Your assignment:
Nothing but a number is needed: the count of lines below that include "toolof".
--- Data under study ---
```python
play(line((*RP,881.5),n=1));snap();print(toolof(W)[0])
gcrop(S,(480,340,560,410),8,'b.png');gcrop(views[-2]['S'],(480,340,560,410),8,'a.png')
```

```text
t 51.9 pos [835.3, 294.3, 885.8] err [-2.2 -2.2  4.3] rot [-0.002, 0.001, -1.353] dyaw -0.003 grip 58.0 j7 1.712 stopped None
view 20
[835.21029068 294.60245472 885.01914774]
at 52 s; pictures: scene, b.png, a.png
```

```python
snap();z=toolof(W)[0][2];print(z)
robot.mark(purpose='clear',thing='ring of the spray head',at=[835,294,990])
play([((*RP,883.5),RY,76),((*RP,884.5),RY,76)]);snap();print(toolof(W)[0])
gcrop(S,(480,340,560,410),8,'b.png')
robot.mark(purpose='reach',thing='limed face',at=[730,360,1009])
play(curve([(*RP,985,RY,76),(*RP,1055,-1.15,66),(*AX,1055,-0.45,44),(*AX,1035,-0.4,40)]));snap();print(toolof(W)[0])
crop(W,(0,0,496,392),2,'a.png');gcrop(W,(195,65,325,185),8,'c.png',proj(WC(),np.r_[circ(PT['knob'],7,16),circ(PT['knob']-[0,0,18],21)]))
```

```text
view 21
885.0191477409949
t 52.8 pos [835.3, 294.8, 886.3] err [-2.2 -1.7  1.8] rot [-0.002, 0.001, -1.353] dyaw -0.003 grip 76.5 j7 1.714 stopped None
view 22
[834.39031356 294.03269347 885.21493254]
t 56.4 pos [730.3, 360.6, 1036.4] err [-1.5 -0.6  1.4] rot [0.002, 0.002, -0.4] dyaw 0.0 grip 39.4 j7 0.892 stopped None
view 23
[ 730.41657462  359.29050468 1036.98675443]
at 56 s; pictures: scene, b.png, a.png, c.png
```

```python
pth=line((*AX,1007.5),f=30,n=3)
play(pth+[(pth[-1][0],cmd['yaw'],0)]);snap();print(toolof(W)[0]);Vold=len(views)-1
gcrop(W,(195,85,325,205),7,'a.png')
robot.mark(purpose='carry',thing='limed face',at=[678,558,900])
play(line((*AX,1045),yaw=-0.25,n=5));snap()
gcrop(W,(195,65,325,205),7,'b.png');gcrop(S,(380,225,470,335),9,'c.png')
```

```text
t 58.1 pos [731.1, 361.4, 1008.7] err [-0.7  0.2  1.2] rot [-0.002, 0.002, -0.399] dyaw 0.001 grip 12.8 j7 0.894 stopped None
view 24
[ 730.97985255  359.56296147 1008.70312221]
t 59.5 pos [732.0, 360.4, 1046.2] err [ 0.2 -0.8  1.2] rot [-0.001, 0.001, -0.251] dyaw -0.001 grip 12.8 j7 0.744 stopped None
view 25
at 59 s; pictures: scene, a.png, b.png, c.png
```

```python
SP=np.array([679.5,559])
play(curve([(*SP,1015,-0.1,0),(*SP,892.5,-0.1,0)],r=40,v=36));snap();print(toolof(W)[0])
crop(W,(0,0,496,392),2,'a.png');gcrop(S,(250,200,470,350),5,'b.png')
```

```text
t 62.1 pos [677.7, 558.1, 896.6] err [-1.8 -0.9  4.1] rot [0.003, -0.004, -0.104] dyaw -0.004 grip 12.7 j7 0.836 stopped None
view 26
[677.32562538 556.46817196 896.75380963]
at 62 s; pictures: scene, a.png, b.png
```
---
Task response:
6